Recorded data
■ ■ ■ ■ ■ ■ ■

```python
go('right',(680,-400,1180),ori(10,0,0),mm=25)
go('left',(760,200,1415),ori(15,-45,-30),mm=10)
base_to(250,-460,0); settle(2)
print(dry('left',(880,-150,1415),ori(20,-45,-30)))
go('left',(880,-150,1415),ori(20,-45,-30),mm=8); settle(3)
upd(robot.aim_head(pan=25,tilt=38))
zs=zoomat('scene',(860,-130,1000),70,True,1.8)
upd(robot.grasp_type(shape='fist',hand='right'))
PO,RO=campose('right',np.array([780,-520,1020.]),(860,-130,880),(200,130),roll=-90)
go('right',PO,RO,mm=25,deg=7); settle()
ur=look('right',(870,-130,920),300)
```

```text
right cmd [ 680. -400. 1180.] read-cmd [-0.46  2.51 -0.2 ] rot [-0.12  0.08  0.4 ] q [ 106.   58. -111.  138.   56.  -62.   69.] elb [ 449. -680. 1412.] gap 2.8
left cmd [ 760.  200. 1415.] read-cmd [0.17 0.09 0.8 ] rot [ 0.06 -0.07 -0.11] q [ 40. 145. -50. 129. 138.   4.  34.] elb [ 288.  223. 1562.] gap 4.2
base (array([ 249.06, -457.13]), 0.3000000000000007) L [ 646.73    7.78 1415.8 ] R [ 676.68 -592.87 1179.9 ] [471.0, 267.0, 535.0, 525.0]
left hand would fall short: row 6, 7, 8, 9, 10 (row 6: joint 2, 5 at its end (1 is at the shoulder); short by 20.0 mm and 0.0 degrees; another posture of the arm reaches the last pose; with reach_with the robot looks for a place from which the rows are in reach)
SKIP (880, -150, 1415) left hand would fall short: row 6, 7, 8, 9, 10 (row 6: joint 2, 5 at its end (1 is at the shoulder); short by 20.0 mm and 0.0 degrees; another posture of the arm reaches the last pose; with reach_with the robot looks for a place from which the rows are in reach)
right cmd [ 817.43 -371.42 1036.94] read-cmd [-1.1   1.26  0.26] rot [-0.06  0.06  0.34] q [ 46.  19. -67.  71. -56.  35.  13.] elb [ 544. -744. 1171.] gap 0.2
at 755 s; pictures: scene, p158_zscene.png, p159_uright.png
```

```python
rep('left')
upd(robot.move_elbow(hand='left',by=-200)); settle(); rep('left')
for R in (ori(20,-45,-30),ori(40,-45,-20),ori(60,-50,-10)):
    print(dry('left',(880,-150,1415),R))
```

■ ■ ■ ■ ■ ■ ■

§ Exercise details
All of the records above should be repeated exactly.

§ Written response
```python
go('right',(680,-400,1180),ori(10,0,0),mm=25)
go('left',(760,200,1415),ori(15,-45,-30),mm=10)
base_to(250,-460,0); settle(2)
print(dry('left',(880,-150,1415),ori(20,-45,-30)))
go('left',(880,-150,1415),ori(20,-45,-30),mm=8); settle(3)
upd(robot.aim_head(pan=25,tilt=38))
zs=zoomat('scene',(860,-130,1000),70,True,1.8)
upd(robot.grasp_type(shape='fist',hand='right'))
PO,RO=campose('right',np.array([780,-520,1020.]),(860,-130,880),(200,130),roll=-90)
go('right',PO,RO,mm=25,deg=7); settle()
ur=look('right',(870,-130,920),300)
```

```text
right cmd [ 680. -400. 1180.] read-cmd [-0.46  2.51 -0.2 ] rot [-0.12  0.08  0.4 ] q [ 106.   58. -111.  138.   56.  -62.   69.] elb [ 449. -680. 1412.] gap 2.8
left cmd [ 760.  200. 1415.] read-cmd [0.17 0.09 0.8 ] rot [ 0.06 -0.07 -0.11] q [ 40. 145. -50. 129. 138.   4.  34.] elb [ 288.  223. 1562.] gap 4.2
base (array([ 249.06, -457.13]), 0.3000000000000007) L [ 646.73    7.78 1415.8 ] R [ 676.68 -592.87 1179.9 ] [471.0, 267.0, 535.0, 525.0]
left hand would fall short: row 6, 7, 8, 9, 10 (row 6: joint 2, 5 at its end (1 is at the shoulder); short by 20.0 mm and 0.0 degrees; another posture of the arm reaches the last pose; with reach_with the robot looks for a place from which the rows are in reach)
SKIP (880, -150, 1415) left hand would fall short: row 6, 7, 8, 9, 10 (row 6: joint 2, 5 at its end (1 is at the shoulder); short by 20.0 mm and 0.0 degrees; another posture of the arm reaches the last pose; with reach_with the robot looks for a place from which the rows are in reach)
right cmd [ 817.43 -371.42 1036.94] read-cmd [-1.1   1.26  0.26] rot [-0.06  0.06  0.34] q [ 46.  19. -67.  71. -56.  35.  13.] elb [ 544. -744. 1171.] gap 0.2
at 755 s; pictures: scene, p158_zscene.png, p159_uright.png
```

```python
rep('left')
upd(robot.move_elbow(hand='left',by=-200)); settle(); rep('left')
for R in (ori(20,-45,-30),ori(40,-45,-20),ori(60,-50,-10)):
    print(dry('left',(880,-150,1415),R))
```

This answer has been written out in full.